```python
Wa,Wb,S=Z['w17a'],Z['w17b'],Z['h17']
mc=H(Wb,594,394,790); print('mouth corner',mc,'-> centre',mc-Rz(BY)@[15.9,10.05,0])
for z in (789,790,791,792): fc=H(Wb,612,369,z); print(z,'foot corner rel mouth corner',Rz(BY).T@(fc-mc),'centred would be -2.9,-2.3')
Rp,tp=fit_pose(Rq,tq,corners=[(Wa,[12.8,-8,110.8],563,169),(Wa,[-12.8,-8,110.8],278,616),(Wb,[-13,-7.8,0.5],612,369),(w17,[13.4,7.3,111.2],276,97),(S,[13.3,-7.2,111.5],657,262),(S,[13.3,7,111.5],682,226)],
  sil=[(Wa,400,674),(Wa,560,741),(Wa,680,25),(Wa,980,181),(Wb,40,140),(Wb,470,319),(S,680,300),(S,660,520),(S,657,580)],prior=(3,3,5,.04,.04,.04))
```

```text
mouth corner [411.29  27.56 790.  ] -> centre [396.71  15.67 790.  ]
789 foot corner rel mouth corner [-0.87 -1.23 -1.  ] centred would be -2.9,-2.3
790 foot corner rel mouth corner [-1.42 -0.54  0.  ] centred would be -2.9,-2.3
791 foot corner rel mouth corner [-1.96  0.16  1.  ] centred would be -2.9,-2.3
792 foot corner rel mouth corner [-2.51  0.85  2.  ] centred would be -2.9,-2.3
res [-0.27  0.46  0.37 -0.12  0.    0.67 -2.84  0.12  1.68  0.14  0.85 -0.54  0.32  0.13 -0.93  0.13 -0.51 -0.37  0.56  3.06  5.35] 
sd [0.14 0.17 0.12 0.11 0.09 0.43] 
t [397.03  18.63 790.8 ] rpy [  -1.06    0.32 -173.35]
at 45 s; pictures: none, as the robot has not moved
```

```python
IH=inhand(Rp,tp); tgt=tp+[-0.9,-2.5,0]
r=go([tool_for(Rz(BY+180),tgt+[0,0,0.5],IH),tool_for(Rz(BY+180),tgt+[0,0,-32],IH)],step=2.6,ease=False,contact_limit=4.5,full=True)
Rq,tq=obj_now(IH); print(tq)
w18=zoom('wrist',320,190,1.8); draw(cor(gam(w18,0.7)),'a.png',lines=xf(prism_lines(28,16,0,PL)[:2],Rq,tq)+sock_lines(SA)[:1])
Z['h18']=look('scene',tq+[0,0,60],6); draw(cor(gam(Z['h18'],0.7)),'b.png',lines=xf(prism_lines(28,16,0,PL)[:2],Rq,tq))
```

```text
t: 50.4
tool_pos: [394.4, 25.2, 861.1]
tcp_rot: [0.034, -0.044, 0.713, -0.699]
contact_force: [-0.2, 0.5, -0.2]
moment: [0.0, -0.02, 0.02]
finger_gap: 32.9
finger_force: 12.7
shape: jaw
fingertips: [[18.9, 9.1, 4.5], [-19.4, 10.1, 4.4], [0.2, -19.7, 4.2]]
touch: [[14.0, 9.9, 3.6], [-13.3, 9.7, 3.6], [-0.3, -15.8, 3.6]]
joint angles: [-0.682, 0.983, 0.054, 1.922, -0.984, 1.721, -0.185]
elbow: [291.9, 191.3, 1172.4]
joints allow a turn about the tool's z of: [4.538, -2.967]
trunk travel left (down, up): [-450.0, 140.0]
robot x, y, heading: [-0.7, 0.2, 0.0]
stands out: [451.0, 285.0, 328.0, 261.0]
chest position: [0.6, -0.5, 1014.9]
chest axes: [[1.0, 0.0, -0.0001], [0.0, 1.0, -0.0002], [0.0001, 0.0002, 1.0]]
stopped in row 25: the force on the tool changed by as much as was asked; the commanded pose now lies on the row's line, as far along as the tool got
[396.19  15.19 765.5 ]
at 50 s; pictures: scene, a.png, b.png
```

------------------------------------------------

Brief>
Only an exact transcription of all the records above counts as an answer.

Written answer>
```python
Wa,Wb,S=Z['w17a'],Z['w17b'],Z['h17']
mc=H(Wb,594,394,790); print('mouth corner',mc,'-> centre',mc-Rz(BY)@[15.9,10.05,0])
for z in (789,790,791,792): fc=H(Wb,612,369,z); print(z,'foot corner rel mouth corner',Rz(BY).T@(fc-mc),'centred would be -2.9,-2.3')
Rp,tp=fit_pose(Rq,tq,corners=[(Wa,[12.8,-8,110.8],563,169),(Wa,[-12.8,-8,110.8],278,616),(Wb,[-13,-7.8,0.5],612,369),(w17,[13.4,7.3,111.2],276,97),(S,[13.3,-7.2,111.5],657,262),(S,[13.3,7,111.5],682,226)],
  sil=[(Wa,400,674),(Wa,560,741),(Wa,680,25),(Wa,980,181),(Wb,40,140),(Wb,470,319),(S,680,300),(S,660,520),(S,657,580)],prior=(3,3,5,.04,.04,.04))
```

```text
mouth corner [411.29  27.56 790.  ] -> centre [396.71  15.67 790.  ]
789 foot corner rel mouth corner [-0.87 -1.23 -1.  ] centred would be -2.9,-2.3
790 foot corner rel mouth corner [-1.42 -0.54  0.  ] centred would be -2.9,-2.3
791 foot corner rel mouth corner [-1.96  0.16  1.  ] centred would be -2.9,-2.3
792 foot corner rel mouth corner [-2.51  0.85  2.  ] centred would be -2.9,-2.3
res [-0.27  0.46  0.37 -0.12  0.    0.67 -2.84  0.12  1.68  0.14  0.85 -0.54  0.32  0.13 -0.93  0.13 -0.51 -0.37  0.56  3.06  5.35] 
sd [0.14 0.17 0.12 0.11 0.09 0.43] 
t [397.03  18.63 790.8 ] rpy [  -1.06    0.32 -173.35]
at 45 s; pictures: none, as the robot has not moved
```

```python
IH=inhand(Rp,tp); tgt=tp+[-0.9,-2.5,0]
r=go([tool_for(Rz(BY+180),tgt+[0,0,0.5],IH),tool_for(Rz(BY+180),tgt+[0,0,-32],IH)],step=2.6,ease=False,contact_limit=4.5,full=True)
Rq,tq=obj_now(IH); print(tq)
w18=zoom('wrist',320,190,1.8); draw(cor(gam(w18,0.7)),'a.png',lines=xf(prism_lines(28,16,0,PL)[:2],Rq,tq)+sock_lines(SA)[:1])
Z['h18']=look('scene',tq+[0,0,60],6); draw(cor(gam(Z['h18'],0.7)),'b.png',lines=xf(prism_lines(28,16,0,PL)[:2],Rq,tq))
```

```text
t: 50.4
tool_pos: [394.4, 25.2, 861.1]
tcp_rot: [0.034, -0.044, 0.713, -0.699]
contact_force: [-0.2, 0.5, -0.2]
moment: [0.0, -0.02, 0.02]
finger_gap: 32.9
finger_force: 12.7
shape: jaw
fingertips: [[18.9, 9.1, 4.5], [-19.4, 10.1, 4.4], [0.2, -19.7, 4.2]]
touch: [[14.0, 9.9, 3.6], [-13.3, 9.7, 3.6], [-0.3, -15.8, 3.6]]
joint angles: [-0.682, 0.983, 0.054, 1.922, -0.984, 1.721, -0.185]
elbow: [291.9, 191.3, 1172.4]
joints allow a turn about the tool's z of: [4.538, -2.967]
trunk travel left (down, up): [-450.0, 140.0]
robot x, y, heading: [-0.7, 0.2, 0.0]
stands out: [451.0, 285.0, 328.0, 261.0]
chest position: [0.6, -0.5, 1014.9]
chest axes: [[1.0, 0.0, -0.0001], [0.0, 1.0, -0.0002], [0.0001, 0.0002, 1.0]]
stopped in row 25: the force on the tool changed by as much as was asked; the commanded pose now lies on the row's line, as far along as the tool got
[396.19  15.19 765.5 ]
at 50 s; pictures: scene, a.png, b.png
```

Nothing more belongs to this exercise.